On Sunday and Wednesday afternoons, it is now possible to find a small group of people busily folding paper in the Science Library or the Book Arts Lab in the Clapp Library. The composition of the group changes, but their leader and goal remain the same. The project is called "Paperworks," and is the newest project to be funded by the Class of 1957 Green Fund. According to the college website, the Green Fund was "established … to enhance sustainable practices at Wellesley;" its previous projects have included the installation of Brita water filters in Shafer and the failed "Zip Cup" program, in which reusable travel mugs were put in campus dining halls to be borrowed and returned. For weeks after that, moldy mugs could be found all over campus and the supply in dining halls dwindled to nothing.
"Paperworks" is a new community-based art installation designed to address the massive quantity of abandoned print-outs in campus libraries. Over a hundred pounds of abandoned paper have been collected from public printers all over campus, but especially from the Science Center. Beginning Feb. 17 and extending through the month of March, this paper will be transformed into what artist Amanda Nelsen hopes will be two twenty-five foot long books, suspended over the Science Library.
For the duration of this project, Amanda Nelsen is the artist in residence at the Book Arts Lab. Nelsen has been involved in many other projects relating to book arts and sustainability. Her recent work includes the "Buy-o-chromatic," which was a similar project made from the weekly ad circulars sent to her house for a year. Nelsen specializes in bookbinding and has her own workspace, which she shares with four other binders and a printer. She also co-teaches a course at the Art Institute of Boston, classes at the New England School and workshops at the North Bennet Street School. In addition to this, she recently had a residency at the Minnesota Center for Book Arts, where she worked on a book called "Fine Print," playing off the difference between the art of printing and the small print on credit card agreements.

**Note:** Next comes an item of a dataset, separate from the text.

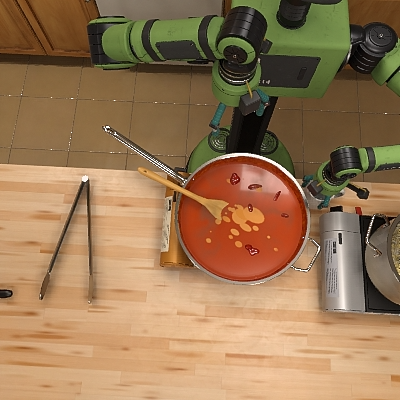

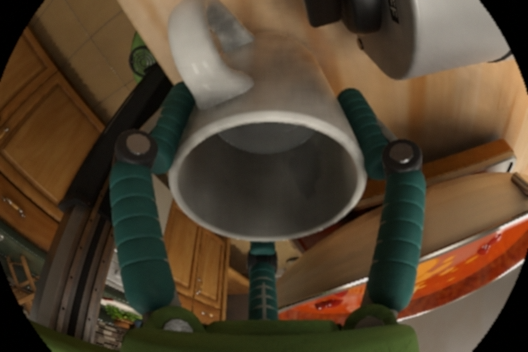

In her most recent project, "Kincade Recycled," Nelsen asked friends to help assemble the books that formed the pixels of the image of a Thomas Kincade painting. She said, "I was surprised by how positive the interactions were. People liked coming in for a few hours, doing a no-brainer and feeling like they're part of something." Katherine Ruffin, director of the Book Arts Program here at Wellesley was also involved and hoped to bring that energy to Wellesley, and to open a dialogue about bookbinding, paper use and sustainability. The project would also give the Wellesley community a chance to use their hands as well as their minds.
"People don't tend to work with their hands," Nelsen said. "If you design the project correctly, then you can have a lot of people do simple things." For "Paperworks," the complicated process of bookbinding has been broken down into a number of individual steps. The first step is collecting six sheets of paper, or in bookbinding terms, folios, together. This process provides an interesting glimpse into what Wellesley prints. Rejected print-outs include papers on Indian railway systems, short stories, art history reference slides and scientific readings, complete with graphs and images of iguanas.

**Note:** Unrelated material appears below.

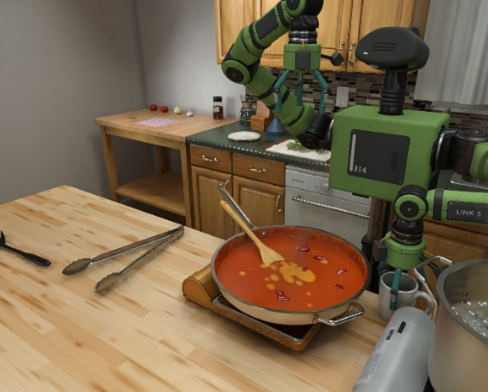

The most interesting image or text is placed on the outside of the section, to "optimize the ink" as Nelsen said. These sections are then folded in half lengthwise and cut in half widthwise into the pages of the book, called signatures. Nelsen then sorts through these signatures to make the most interesting pattern in the lines on the edge of each signature, the only part to be exposed. Two holes are punched in the fold of the signature, and the signatures are sewn together one by one onto two cords kept taught on an adjustable frame.
Bookbinding using cords is a technique from the medieval period and is both strong and durable. "A binding like this will last longer than the other materials in the book," Nelsen said. In medieval bindings too, binders would sometimes use scraps of old manuscripts as the end pages. "Paperworks" will be made completely of abandoned, some might say useless, paper. Nelsen said, "There is value in [abandoned printer paper]. It's just a matter of editing it, rearranging, composing it slightly differently."
Once all the signatures are sewn together in fourteen to seventeen inch sections, the sections will be sewn together and suspended above the Science Library to remind the Wellesley community to conserve paper. "There are a lot of resources in the world, like land area, water, that come together to give us this resource that we consider an excess," Nelsen explained. "There are some areas in the world where this paper would be precious."
The eventual success of "Paperworks" depends both on the amount of paper they can collect and the willingness of the Wellesley Community to work a little with their hands and to be part of something bigger.